What do you believe were the New Math revisions to this? There weren't any; what made it New Math was insisting that people be familiar with the theoretical background that the textbooks had always provided. The algorithm, and the explanation of it, were not changed in any way.

(Older textbooks do use the "8 from 4 is 6" model instead, where carries are done into the subtrahend instead of being taken from the minuend, and they have a different explanation. They still provide that explanation for those students who care to know, which is very few people.)



> Borrowing isn't even a New Math idea.

Borrowing and base 8 weren't created by New Math. Teaching them to students, at least according to the song, was part of New Math. Lehrer specifically says this. In the intro he gives the way it was taught ("Now, remember how we used to do that…Three from two is nine, carry the one"), then he says "But in the new approach, as you know, the important thing is to understand what you’re doing rather than to get the right answer. Here’s how they do it now…", then he immediately shows the borrowing approach, which is followed by the chorus "Hooray for New Math!" After showing "how they do it now", he then goes on to show the same problem in base 8 for the second verse (followed by a repetition of the chorus, and then the song ends).

I get that you don't think the approaches are different, or that they're tied to New Math. Lehrer and his audience did, which is the entire point of the song.


> Borrowing and base 8 weren't created by New Math. Teaching them to students, at least according to the song, was part of New Math. Lehrer specifically says this.

No, he doesn't.

So first, we can observe with our own eyes that borrowing and carrying are the same thing, with only the label being changed.

But we can also observe that what was taught to students, as reflected in their textbooks, is the same thing that was taught under the label New Math and the same thing that is still taught today. Go ahead and look at the textbook.

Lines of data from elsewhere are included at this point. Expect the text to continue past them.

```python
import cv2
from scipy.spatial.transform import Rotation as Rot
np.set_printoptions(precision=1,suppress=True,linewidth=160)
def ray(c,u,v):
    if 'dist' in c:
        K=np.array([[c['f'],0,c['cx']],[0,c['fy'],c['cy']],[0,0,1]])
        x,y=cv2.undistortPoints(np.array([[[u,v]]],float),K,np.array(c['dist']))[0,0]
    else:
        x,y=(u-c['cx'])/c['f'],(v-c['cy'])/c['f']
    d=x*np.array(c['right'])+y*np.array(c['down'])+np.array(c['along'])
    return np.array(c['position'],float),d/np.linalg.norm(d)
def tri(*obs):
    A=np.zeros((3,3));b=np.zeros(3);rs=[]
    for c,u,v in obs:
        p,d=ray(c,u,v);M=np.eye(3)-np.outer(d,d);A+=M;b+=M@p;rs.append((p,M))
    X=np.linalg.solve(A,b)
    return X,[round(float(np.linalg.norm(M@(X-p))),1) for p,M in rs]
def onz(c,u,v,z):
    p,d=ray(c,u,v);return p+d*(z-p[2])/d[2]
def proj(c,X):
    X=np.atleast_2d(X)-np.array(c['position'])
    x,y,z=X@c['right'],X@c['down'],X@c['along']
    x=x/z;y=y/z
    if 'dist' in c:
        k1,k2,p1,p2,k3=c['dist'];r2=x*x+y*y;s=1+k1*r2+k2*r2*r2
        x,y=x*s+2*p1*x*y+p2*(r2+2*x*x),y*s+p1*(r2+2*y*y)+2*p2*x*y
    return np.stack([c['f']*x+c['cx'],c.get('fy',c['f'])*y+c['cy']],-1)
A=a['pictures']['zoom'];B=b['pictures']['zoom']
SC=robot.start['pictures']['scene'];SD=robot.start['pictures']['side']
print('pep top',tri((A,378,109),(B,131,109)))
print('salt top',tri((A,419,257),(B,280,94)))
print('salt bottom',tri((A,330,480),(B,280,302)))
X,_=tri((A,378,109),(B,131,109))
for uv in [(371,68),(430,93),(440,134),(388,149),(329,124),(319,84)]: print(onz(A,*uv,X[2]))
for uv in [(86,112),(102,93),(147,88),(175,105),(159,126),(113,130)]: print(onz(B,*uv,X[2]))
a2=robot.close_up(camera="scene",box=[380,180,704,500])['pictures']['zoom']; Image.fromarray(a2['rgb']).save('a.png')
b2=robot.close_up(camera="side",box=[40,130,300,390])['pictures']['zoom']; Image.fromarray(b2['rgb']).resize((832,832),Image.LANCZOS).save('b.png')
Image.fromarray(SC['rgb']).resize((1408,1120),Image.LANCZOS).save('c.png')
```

The part that is specific to the New Math is the conversion of the problem to base 8. If you want to stick closely to the lyrics of the song, you might notice that they specify that the base-8 subtraction is the only problem posed by the New Math textbook; the base-10 version is something that Tom Lehrer provides to the audience to aid their understanding of the base-8 version.

This isn't just the clear message of the song, it's also what you'll learn if you read retrospective or contemporaneous coverage of New Math. You can see discussion in precisely these terms on the rather perfunctory Wikipedia page.¹ But most importantly, you might notice that working in alternative bases is actually new, in that - unlike the working of the base-10 problem in the first verse of the song - it doesn't appear in textbooks written a hundred years before the New Math was developed.²

The joke in the first verse is just that it's hard to follow a rapid patter. One specific joke in that verse is the set of lines "And you know why four plus minus one plus ten is fourteen minus one, 'cause addition is commutative. Right." Again, there's nothing new about this material, it's just that the explanation is superfluous to the process and paced in a manner that makes it hard to follow.

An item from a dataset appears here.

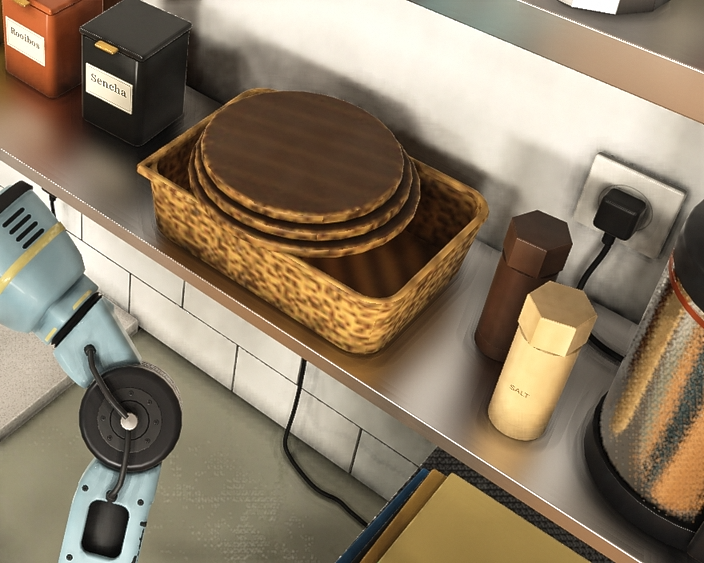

¹ Admittedly, the page's view of what was salient in New Math is pretty likely to have been influenced by Tom Lehrer's song, but that's still a radically different and more plausible interpretation of the song than what you're pushing for.

² That far back, it's all carrying into the subtrahend, but the approach of "here's an example showing each step of the process in detail, accompanied by a theoretical discussion of why it works" is already present. To get carrying out of the minuend, you need to go to just decades before the development of New Math, as the patter notes.